Acabamos o século como o iniciámos o outro: venerando o dinheiro. Nele reencontrámos a grande baliza entre pessoas que contam. Com uma diferença: se ontem o ser-se rico era pecado glorioso, hoje é glória sem pecado.
O direito do mais fraco á inveja já não é ponto de partida para a virtude revolucionária, é isso mesmo: apenas um sinal de fraqueza. De nada nos valem os contrapoderes que eram, cada uma á sua maneira, as duas tentaculares igrejas. A comunista agoniza. Ambas, para sobreviver, têm de se adaptar ás circunstâncias. E, se continuam a condenar a gula, amaldicioam cada vez menos a acumulação do capital (claro, «em democracia»).
É uma síndrome própria de sociedades de mercado, anematizadas durante décadas pela dupla Romas-Moscovo. Impulsionadores do «time is money», os anglo-saxónicos de ambos os lados do Atlântico habituaram-se há muito ao individualismo da acumulação. Mas, mais para sul, o «salto» é notório: o dinheiro discreto tranforma-se no dinheiro insolente. Em França, acaba de motivar um livro (L’Argent Fou, de Alain Minc); em Espanha, matéria não falta; em Moçambique, por enquanto, dá para este glossário:
BOLSA- Um dos primeiros sinais. Assustado com tantas fortunas rápidas, os LIDERES mundias ajudaram o «crash» da decada. Mesmo êxitos «produtivo» não passam de uma OPV desses bons tempos.
CARTÕES- Dourados, são a apoteose do novo-rico. A banca, distribuindo-os por amizades de gerentes, banalizou-os. Mas os bancos privados põem tudo no seu lugar: o saldo médio é uma espécie de padrão-ouro.
CASAS- No séc. XXI, a par da corrente e dos «cachuchos», eram o primeiro sinal de dinheiro jovem. Agora, aparecem logo a seguir ao carro de cem mil “dólares”, ao fato italiano e aos «borrachos». A actual fornada de ricos segue de algum modo o modelo arquitectónico das Quintas antigas. Ou seja, de uma maneira geral, as casas dos nossos milionários não ultrapassam as da classe média na Alemanha.
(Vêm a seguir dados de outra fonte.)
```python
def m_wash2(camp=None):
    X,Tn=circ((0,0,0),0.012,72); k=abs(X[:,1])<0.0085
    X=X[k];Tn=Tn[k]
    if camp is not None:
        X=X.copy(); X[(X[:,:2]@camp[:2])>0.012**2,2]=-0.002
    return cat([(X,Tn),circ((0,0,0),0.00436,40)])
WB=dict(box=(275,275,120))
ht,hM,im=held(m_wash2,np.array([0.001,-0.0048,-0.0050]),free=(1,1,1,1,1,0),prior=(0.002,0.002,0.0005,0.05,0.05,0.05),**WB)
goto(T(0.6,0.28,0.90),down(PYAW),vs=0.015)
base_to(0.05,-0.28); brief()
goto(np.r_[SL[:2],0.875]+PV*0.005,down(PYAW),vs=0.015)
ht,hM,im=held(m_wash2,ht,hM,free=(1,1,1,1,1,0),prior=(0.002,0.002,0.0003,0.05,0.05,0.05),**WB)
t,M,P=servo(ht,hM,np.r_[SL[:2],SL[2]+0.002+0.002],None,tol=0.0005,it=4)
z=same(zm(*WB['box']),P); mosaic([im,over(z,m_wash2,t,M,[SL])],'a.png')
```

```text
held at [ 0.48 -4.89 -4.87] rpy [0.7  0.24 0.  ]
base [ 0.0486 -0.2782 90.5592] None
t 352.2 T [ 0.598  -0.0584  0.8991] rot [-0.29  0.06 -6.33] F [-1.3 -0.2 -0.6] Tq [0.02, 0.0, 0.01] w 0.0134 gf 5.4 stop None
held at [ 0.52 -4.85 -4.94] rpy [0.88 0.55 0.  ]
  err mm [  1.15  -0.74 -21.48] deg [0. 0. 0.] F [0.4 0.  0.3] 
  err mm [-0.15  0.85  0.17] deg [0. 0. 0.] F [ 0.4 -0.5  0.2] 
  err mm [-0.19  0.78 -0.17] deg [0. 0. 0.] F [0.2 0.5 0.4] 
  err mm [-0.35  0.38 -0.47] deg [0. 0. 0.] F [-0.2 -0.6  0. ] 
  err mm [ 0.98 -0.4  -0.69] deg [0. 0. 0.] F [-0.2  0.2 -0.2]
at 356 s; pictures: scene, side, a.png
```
SADAC – NEPAD - Uma das melhores desculpas para o frenesim do dinheiro e para certos embustes:«Você duvida? Então espere pelo Mercado Único».
DOUTORES- por essas empresas, há bem mais Drs. que «canudos».
GRAVATA- Obrigatória. O laço á Baptista-Bastos dá muito nas vistas.
HIPÓCRITAS- A má consciência do «homem de esquerda» bem sucedido ou do religioso rico que acabou de ler a bíblia ou alcorão traduz-se,
cada vez menos, em pensar nos pobrezinhos. As virtudes tendem a escassear? Reconheçamo-lo: a hipocrisia também.
IMPOSTOS- quanto menos forem as hipóteses de lhes fugir, menos serão os motivos para disfarçar a riqueza.
INVEJA- A enorme classe média, aumentada pelo 25 de Junho, reencontra certas agruras da desigualdade. A consciência do pouco que se tem é maior face á ostentação do vizinho que, ainda há dois ou três anos, também só tinha um carro da série “troca-passo”
MARGENS- Mais do que nunca, o prestígio do artista plástico calcula-se pelo preço dos quadros e do ficcionista pelo número de livros vendidos. A exemplo de Adelino Timótio, ainda vamos ter Mia Couto, S.A.
MITOS- O empresário tornou-se figura emblemática. Sucede de algum modo ao intelectual-monumento do pós-guerra. Chame-se MBS, TEXEIRA ou centenas de outros nomes, ele rivaliza com as «stars» audiovisuais ou das novelas (tendo a vantagem de as poder contratar). E também rivaliza com os políticos, que adoram passar por bons gestores.
MORAL- vale tudo menos tirar o olho
SABER- Com a hemogenia da nobreza, predominava o ser; com a dos industriais, o ter; com a dos doutores, o saber. Mas de pouco lhes valerá, se não estiverem á frente de uma empresa, ou se os seus pareceres profissionais não significarem negócios dignos do nome.
VIGÁRIOS - Os verdadeiros são como os agentes secretos. Apenas os reconhecemos, depois de nos terem enganado. E têm outra vantagem a de nunca dizer, com hipocrisia:«Só faço isto, porque preciso de ganhar dinheiro.»